Table 14. Hafner–Herwartz (HH) test (p-values).

	US	Poland	Czech Republic	Hungary	Romania	Serbia
oil price → stock prices	0.0053	0.2703	0.0681	0.0007	0.0000	0.2123
oil price → exchange rate	0.0542	0.2109	0.4928	0.0078	0.0263	0.0226
stock prices → oil price	0.0086	0.0254	0.0199	0.2809	0.1020	0.5990
stock prices → exchange rate	0.0000	0.3189	0.0243	0.0051	0.2808	0.0902
exchange rate → stock prices	0.0085	0.2458	0.0005	0.0126	0.0025	0.2443
exchange rate → oil price	0.1541	0.1843	0.1752	0.3209	0.1118	0.3794

. This test is based on GARCH(1,1) model, therefore, it was estimated with daily data. Monthly data did not contain enough observations to efficiently perform GARCH(1,1) estimations. Assuming a 5% significance level, this test allows for the rejection of the null hypothesis of no causality in variance from oil price to stock prices in the US, Hungary, and Romania; from oil price to exchange rate in Hungary, Romania, and Serbia; from stock prices to oil price in the US, Poland, and the Czech Republic; from stock prices to exchange rate in the US, Czech Republic, and Hungary; from exchange rate to stock prices in the US, Czech Republic, Hungary, and Romania; and from exchange rate to oil price in none of the countries.

6. Conclusions

Finally, joining all the applied methods to analyze causality (linear and non-linear), the reported methods do not bring a consistent confirmation for the existence of causalities. This conclusion has to be taken with a great caution, as there are certain problems with the diagnostic tests of the obtained VAR/VECM models.

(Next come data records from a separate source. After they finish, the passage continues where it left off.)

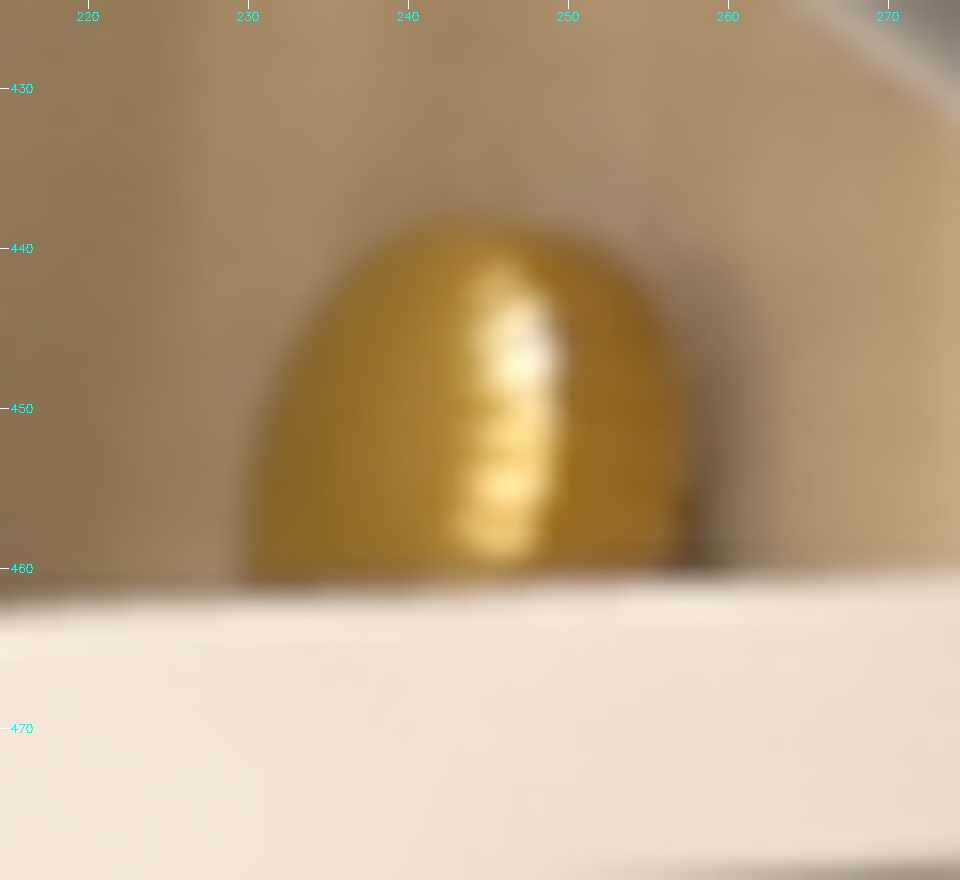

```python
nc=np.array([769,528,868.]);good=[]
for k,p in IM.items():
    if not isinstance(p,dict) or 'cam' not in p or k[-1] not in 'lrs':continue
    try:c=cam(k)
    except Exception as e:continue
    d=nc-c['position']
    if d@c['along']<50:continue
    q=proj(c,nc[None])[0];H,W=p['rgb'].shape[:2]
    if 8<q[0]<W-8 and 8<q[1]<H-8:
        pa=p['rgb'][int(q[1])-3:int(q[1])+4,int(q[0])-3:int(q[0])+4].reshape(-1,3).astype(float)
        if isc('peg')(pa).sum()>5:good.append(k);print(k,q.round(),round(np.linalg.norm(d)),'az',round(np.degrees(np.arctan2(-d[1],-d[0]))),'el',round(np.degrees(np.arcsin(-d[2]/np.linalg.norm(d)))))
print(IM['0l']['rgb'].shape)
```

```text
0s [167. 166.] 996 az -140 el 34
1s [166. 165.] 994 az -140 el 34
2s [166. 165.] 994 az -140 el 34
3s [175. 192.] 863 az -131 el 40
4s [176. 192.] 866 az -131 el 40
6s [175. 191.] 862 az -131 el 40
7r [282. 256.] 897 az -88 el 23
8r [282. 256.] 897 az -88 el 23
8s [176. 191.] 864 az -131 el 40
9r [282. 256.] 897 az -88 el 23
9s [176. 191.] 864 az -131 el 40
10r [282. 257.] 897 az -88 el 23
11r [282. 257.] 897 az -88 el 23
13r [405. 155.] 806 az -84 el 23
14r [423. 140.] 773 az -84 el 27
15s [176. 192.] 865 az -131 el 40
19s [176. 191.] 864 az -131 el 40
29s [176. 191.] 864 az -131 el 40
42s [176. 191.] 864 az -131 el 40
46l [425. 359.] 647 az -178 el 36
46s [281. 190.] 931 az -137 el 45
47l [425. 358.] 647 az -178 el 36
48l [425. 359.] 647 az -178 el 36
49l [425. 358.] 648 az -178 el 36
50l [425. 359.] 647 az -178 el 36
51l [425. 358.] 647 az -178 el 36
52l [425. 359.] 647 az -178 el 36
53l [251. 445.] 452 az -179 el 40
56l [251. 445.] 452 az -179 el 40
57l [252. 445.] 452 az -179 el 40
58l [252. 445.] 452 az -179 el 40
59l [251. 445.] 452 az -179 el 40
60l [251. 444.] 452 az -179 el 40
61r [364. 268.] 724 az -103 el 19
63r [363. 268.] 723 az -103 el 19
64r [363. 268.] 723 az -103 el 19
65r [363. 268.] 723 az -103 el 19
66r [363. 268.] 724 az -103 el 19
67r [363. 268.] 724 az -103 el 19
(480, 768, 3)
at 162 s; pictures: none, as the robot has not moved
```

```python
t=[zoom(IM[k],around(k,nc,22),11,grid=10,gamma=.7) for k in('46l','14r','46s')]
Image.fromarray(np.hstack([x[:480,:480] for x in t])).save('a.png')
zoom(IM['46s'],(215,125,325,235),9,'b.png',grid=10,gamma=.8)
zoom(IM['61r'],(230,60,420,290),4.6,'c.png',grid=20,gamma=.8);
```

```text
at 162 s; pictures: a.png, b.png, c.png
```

Nevertheless, first of all it should be noted that most of the analyzed countries show similar behavior as the US (taken as a “benchmark” country here). In agreement with previous research, it was found that oil price negatively impacts stock prices—but here it was found only for the long-term. Contrary to previous research, in the short-term the effect is opposite. It was also found that oil price negatively impacts exchange rates, and that stock prices negatively impact exchange rates. The outcomes are generally consistent among the analyzed countries, and they are similar to those from the US.

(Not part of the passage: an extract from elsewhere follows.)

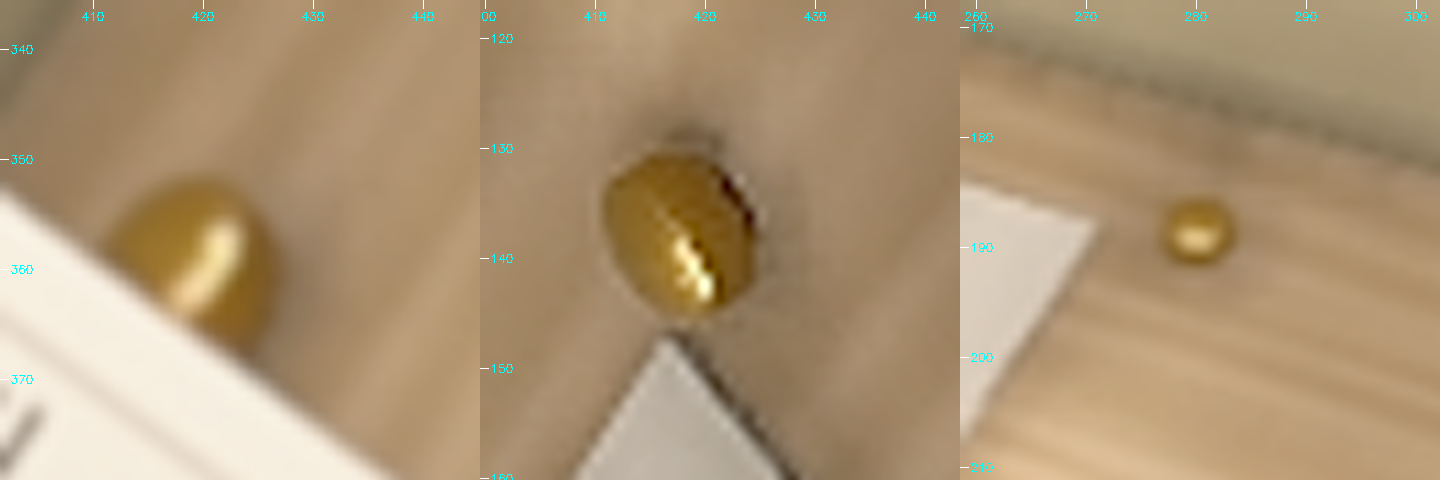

The strongest linkages were found for the Czech Republic, Hungary, and Romania (both through variables and as causality in variance). Oil price impacts both stock prices and exchange rate for these countries. A weaker influence of oil price to exchange rate in Serbia was also found. However, as different tests were giving different conclusions, the outcomes should be taken with great caution.